Still, by recent standards, the pound is undoubtedly high, almost 50 per cent stronger against the mark than its low point back in 1995. And given how much of Britain's economic revival post our exit from the ERM has been attributed to the pound's subsequent devaluation, that's plainly cause for concern of some sort.

All this week, the Commons Treasury Select Committee has been grilling economists and Treasury officials over the strong pound. MPs, Tory and Labour alike, are becoming increasingly fretful. It's destroying our manufacturing industry, it's undermining our exporters, something must be done, is the general refrain.

Even if these things were true, which is not in the least bit certain, it is not clear the Government could do anything. Control of monetary policy has been placed with the newly independent Bank of England. The only way Gordon Brown, the Chancellor, could directly persuade the Bank to reduce interest rates, thereby taking the pressure off the pound, is by significantly raising the ceiling on his inflation target. No one wants that, do they?

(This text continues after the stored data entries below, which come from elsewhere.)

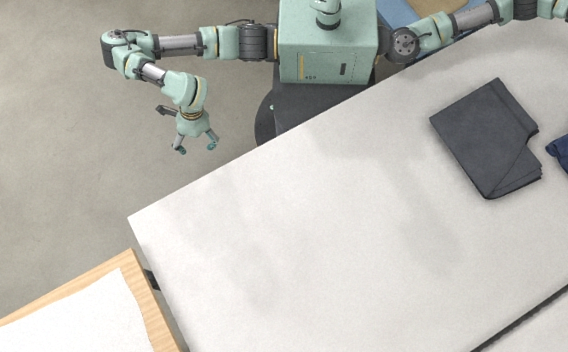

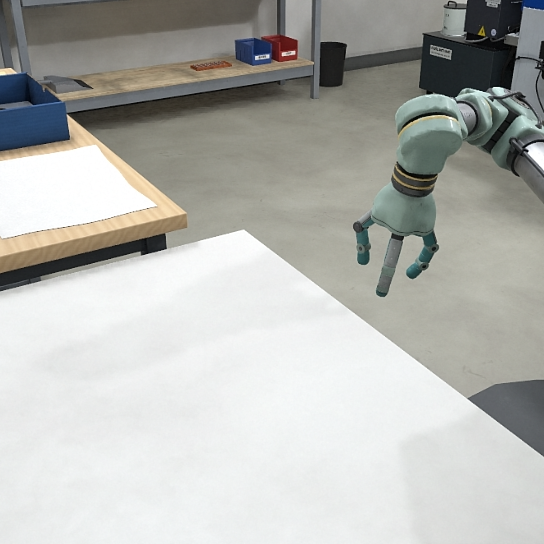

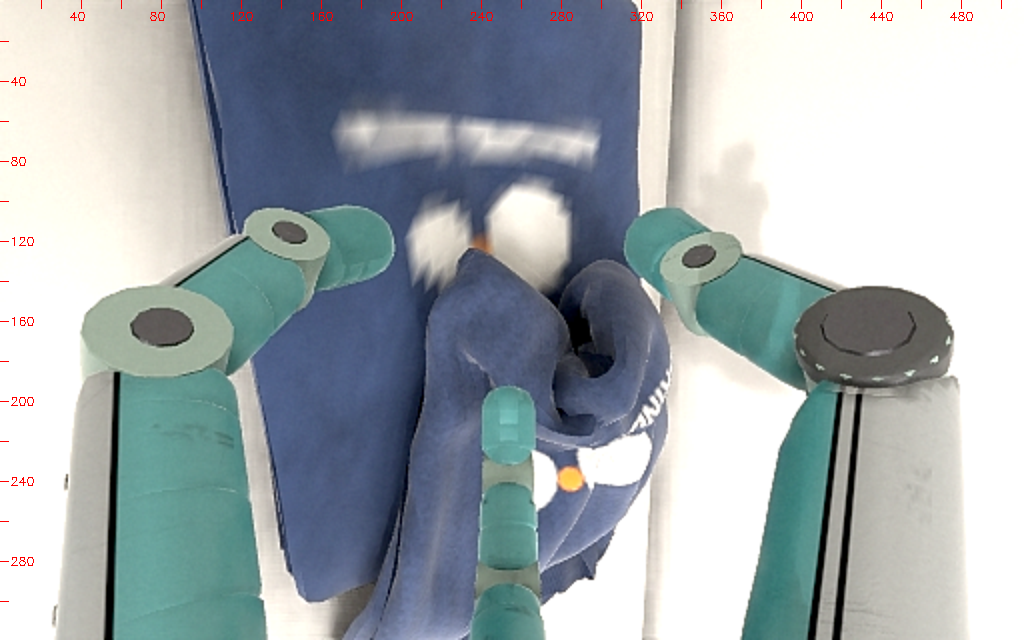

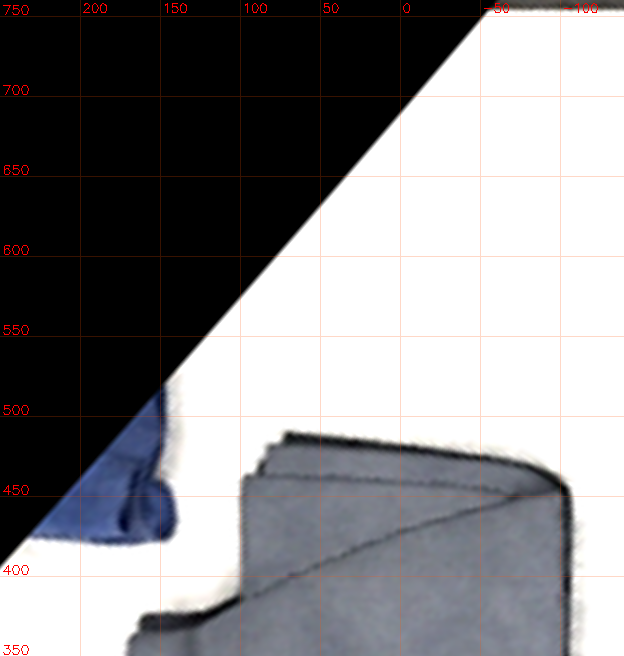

What about that old chestnut, much beloved of amateur economists, that the Chancellor should be cooling the economy by being tougher fiscally, removing the need for any further monetary tightening? The Chancellor could certainly have done more in the Budget. If he's going to abolish tax relief on mortgages, for instance, now would have been the time to do it. Nobody would have been unduly surprised or upset by it. But actually, there is already a very significant fiscal tightening in progress and it is not clear that to have been tougher still would have pushed the pound lower. The reality could easily have been the reverse.

This needs explaining. When the pound first started climbing, I put it all down to the interest rate cycle. It was a temporary, cyclical thing, I said, no more than a blip in sterling's historic decline. I was wrong about this. Interest rates are a part of the story, but there has also been a sea change in the attitude of international capital, which is being attracted to these shores by the perceived health and strength of our economy. If Gordon Brown had been tougher still, that perception might have been strengthened further. Far from falling, the pound would have strengthened even more.

So it's not clear that the Chancellor could do anything. Nor in my view should he. The evidence of recession in manufacturing industry is at best ambivalent. Exchange rates are obviously an important factor in determining international competitiveness, but productivity, investment and costs are the key. Some of the highest pay awards of the last year have been in manufacturing. Not much sign of pain there.

Meanwhile some other areas of the economy, notably services, stock and property values, are experiencing near boom conditions. Right now, the UK economy needs lower interest rates like a hole in the head. Nor is apparent that we need a lower pound. If the strong pound is a reflection of the underlying strength of our economy, then we should all feel glad about it.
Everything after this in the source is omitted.